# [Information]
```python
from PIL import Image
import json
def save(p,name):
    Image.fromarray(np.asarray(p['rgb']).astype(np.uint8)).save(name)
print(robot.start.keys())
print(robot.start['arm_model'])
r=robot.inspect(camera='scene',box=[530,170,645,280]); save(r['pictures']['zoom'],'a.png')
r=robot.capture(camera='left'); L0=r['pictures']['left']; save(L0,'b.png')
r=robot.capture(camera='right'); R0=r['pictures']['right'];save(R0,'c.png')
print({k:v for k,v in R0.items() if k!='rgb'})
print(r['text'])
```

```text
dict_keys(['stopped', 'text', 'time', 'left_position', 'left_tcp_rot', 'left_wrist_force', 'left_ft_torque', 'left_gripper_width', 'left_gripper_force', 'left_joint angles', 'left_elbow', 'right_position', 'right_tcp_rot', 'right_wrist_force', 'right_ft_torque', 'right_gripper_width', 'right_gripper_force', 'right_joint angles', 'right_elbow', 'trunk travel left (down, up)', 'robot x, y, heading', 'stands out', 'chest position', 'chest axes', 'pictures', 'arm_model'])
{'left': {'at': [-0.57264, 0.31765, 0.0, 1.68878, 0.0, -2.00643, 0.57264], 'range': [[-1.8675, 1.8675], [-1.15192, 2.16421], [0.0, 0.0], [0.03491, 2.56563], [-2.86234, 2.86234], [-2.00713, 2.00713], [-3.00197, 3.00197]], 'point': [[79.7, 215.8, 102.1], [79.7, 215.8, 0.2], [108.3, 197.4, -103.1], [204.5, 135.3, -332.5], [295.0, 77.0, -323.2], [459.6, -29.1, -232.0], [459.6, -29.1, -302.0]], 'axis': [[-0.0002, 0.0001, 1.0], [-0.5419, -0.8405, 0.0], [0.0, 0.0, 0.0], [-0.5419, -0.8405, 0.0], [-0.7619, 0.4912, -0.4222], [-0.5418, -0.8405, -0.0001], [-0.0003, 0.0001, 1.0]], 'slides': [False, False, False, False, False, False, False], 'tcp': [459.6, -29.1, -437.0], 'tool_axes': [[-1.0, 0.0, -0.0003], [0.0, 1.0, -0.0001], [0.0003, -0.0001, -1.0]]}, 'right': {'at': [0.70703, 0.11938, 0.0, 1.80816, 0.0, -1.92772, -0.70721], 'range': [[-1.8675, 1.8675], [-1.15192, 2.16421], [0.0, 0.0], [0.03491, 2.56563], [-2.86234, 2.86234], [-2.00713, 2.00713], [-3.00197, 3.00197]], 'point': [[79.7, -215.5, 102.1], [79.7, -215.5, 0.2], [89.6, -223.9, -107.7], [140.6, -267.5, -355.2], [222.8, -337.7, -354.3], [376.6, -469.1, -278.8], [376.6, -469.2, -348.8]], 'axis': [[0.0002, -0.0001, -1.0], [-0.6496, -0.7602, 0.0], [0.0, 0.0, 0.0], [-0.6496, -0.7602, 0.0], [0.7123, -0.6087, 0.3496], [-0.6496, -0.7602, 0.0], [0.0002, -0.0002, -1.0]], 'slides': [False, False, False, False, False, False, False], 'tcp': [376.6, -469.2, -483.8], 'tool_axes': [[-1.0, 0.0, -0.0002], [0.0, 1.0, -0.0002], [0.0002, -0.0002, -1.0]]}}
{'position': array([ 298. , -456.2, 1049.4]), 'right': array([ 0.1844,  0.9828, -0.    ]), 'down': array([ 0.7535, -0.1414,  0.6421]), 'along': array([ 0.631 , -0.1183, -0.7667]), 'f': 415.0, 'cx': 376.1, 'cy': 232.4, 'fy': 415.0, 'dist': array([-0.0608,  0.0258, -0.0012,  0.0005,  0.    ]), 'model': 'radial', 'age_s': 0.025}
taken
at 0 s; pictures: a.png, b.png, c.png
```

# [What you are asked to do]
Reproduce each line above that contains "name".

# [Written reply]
def save(p,name):
    Image.fromarray(np.asarray(p['rgb']).astype(np.uint8)).save(name)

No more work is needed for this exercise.